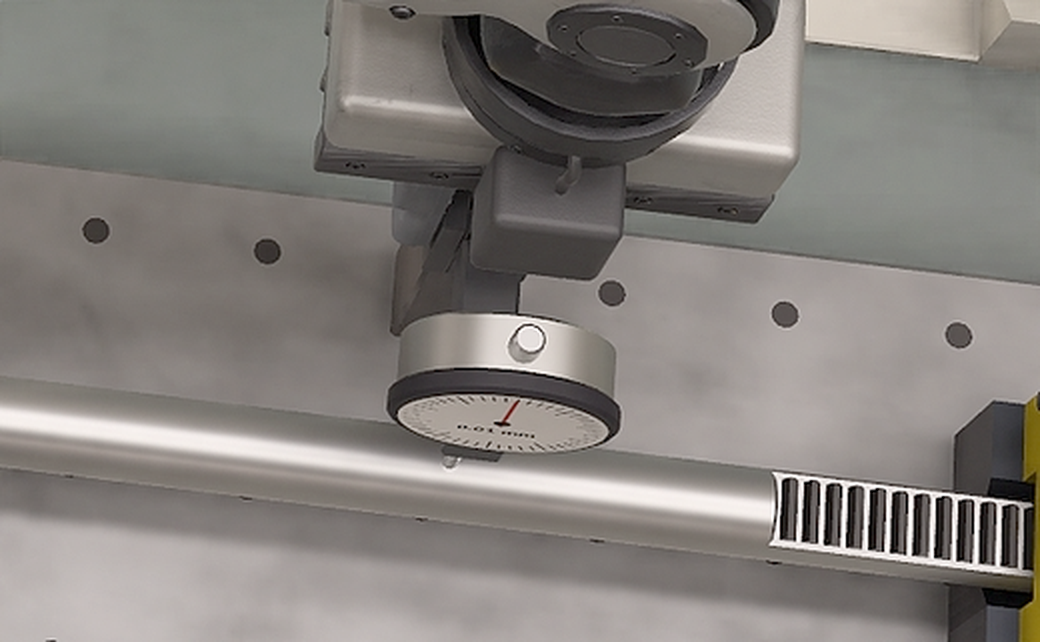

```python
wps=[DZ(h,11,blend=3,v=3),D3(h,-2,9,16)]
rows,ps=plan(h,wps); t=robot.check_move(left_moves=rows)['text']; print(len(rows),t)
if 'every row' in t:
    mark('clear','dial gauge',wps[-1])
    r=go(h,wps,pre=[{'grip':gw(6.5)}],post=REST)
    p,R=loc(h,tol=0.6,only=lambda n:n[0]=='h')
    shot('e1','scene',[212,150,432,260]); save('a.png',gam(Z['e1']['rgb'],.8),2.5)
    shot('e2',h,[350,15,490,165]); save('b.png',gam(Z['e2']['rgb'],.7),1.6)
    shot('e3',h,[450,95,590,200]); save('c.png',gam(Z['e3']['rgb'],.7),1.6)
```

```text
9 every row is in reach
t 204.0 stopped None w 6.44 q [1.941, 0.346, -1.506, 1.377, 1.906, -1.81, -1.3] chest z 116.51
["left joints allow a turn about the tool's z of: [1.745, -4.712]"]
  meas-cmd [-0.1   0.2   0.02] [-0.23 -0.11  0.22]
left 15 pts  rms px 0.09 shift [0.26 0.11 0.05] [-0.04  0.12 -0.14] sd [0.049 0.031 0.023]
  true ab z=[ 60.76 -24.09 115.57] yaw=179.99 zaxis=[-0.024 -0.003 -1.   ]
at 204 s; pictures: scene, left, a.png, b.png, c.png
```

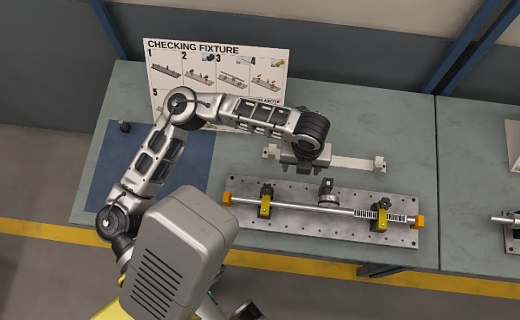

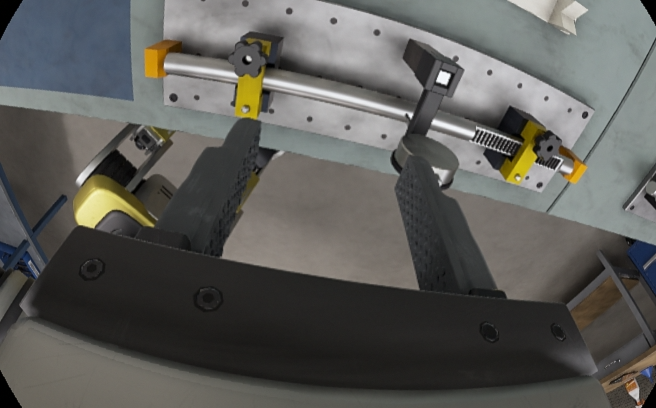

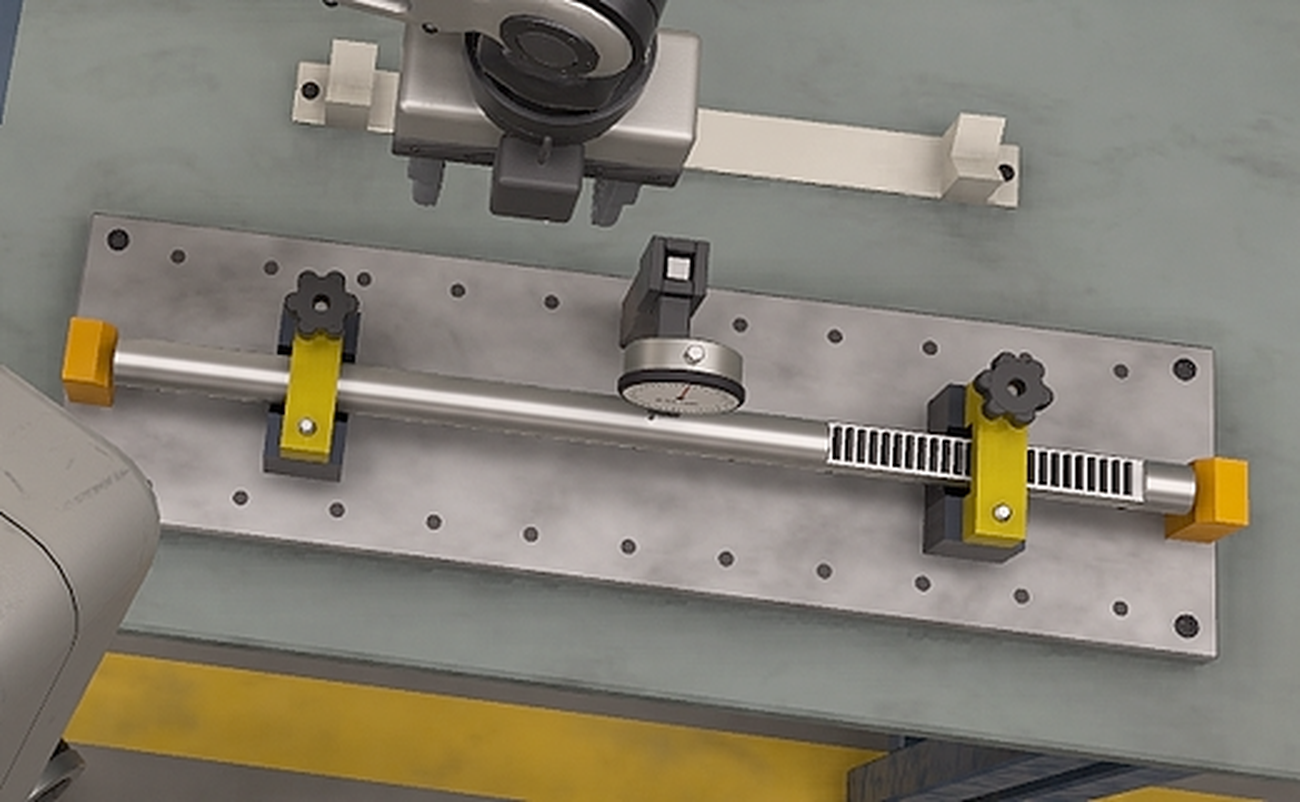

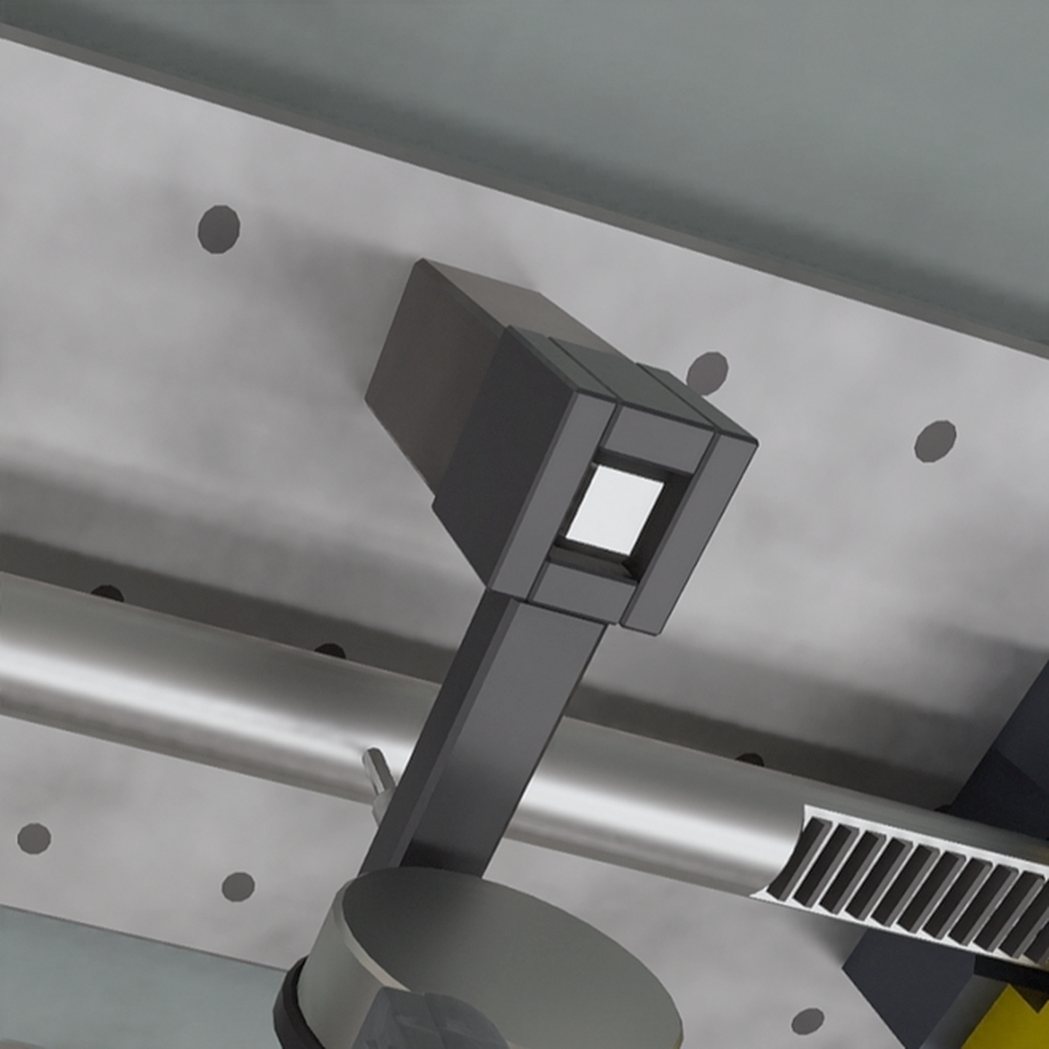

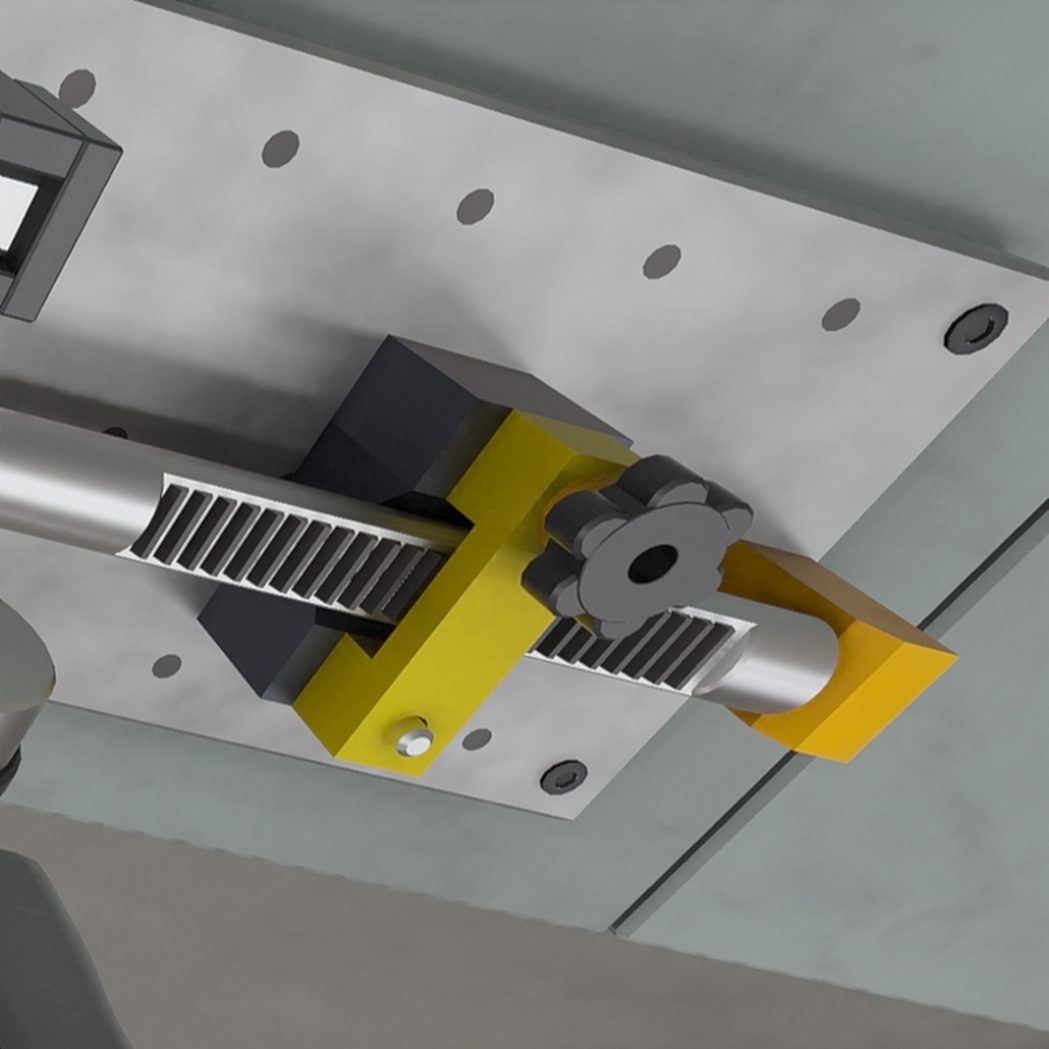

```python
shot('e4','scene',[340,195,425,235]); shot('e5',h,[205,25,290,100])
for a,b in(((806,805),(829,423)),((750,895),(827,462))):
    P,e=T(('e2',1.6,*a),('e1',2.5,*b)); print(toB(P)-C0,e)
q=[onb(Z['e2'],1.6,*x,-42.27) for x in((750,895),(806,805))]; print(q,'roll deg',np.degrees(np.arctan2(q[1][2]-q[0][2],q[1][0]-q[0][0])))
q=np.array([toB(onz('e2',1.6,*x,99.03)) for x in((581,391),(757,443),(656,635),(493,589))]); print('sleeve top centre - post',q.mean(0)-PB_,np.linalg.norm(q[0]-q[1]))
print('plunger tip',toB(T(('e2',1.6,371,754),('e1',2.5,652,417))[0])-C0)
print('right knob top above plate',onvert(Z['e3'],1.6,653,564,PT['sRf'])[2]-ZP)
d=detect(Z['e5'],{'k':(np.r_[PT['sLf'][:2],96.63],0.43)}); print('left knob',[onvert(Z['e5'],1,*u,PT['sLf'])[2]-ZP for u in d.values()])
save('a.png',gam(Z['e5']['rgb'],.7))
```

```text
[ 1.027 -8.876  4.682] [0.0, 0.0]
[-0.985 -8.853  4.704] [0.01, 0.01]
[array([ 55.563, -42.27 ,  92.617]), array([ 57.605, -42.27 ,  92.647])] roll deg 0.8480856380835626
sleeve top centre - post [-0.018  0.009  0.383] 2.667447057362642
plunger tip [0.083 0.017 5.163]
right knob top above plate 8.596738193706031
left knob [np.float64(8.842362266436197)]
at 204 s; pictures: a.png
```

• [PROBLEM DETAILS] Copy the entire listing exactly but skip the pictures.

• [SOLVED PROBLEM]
```python
wps=[DZ(h,11,blend=3,v=3),D3(h,-2,9,16)]
rows,ps=plan(h,wps); t=robot.check_move(left_moves=rows)['text']; print(len(rows),t)
if 'every row' in t:
    mark('clear','dial gauge',wps[-1])
    r=go(h,wps,pre=[{'grip':gw(6.5)}],post=REST)
    p,R=loc(h,tol=0.6,only=lambda n:n[0]=='h')
    shot('e1','scene',[212,150,432,260]); save('a.png',gam(Z['e1']['rgb'],.8),2.5)
    shot('e2',h,[350,15,490,165]); save('b.png',gam(Z['e2']['rgb'],.7),1.6)
    shot('e3',h,[450,95,590,200]); save('c.png',gam(Z['e3']['rgb'],.7),1.6)
```

```text
9 every row is in reach
t 204.0 stopped None w 6.44 q [1.941, 0.346, -1.506, 1.377, 1.906, -1.81, -1.3] chest z 116.51
["left joints allow a turn about the tool's z of: [1.745, -4.712]"]
  meas-cmd [-0.1   0.2   0.02] [-0.23 -0.11  0.22]
left 15 pts  rms px 0.09 shift [0.26 0.11 0.05] [-0.04  0.12 -0.14] sd [0.049 0.031 0.023]
  true ab z=[ 60.76 -24.09 115.57] yaw=179.99 zaxis=[-0.024 -0.003 -1.   ]
at 204 s; pictures: scene, left, a.png, b.png, c.png
```






```python
shot('e4','scene',[340,195,425,235]); shot('e5',h,[205,25,290,100])
for a,b in(((806,805),(829,423)),((750,895),(827,462))):
    P,e=T(('e2',1.6,*a),('e1',2.5,*b)); print(toB(P)-C0,e)
q=[onb(Z['e2'],1.6,*x,-42.27) for x in((750,895),(806,805))]; print(q,'roll deg',np.degrees(np.arctan2(q[1][2]-q[0][2],q[1][0]-q[0][0])))
q=np.array([toB(onz('e2',1.6,*x,99.03)) for x in((581,391),(757,443),(656,635),(493,589))]); print('sleeve top centre - post',q.mean(0)-PB_,np.linalg.norm(q[0]-q[1]))
print('plunger tip',toB(T(('e2',1.6,371,754),('e1',2.5,652,417))[0])-C0)
print('right knob top above plate',onvert(Z['e3'],1.6,653,564,PT['sRf'])[2]-ZP)
d=detect(Z['e5'],{'k':(np.r_[PT['sLf'][:2],96.63],0.43)}); print('left knob',[onvert(Z['e5'],1,*u,PT['sLf'])[2]-ZP for u in d.values()])
save('a.png',gam(Z['e5']['rgb'],.7))
```

```text
[ 1.027 -8.876  4.682] [0.0, 0.0]
[-0.985 -8.853  4.704] [0.01, 0.01]
[array([ 55.563, -42.27 ,  92.617]), array([ 57.605, -42.27 ,  92.647])] roll deg 0.8480856380835626
sleeve top centre - post [-0.018  0.009  0.383] 2.667447057362642
plunger tip [0.083 0.017 5.163]
right knob top above plate 8.596738193706031
left knob [np.float64(8.842362266436197)]
at 204 s; pictures: a.png
```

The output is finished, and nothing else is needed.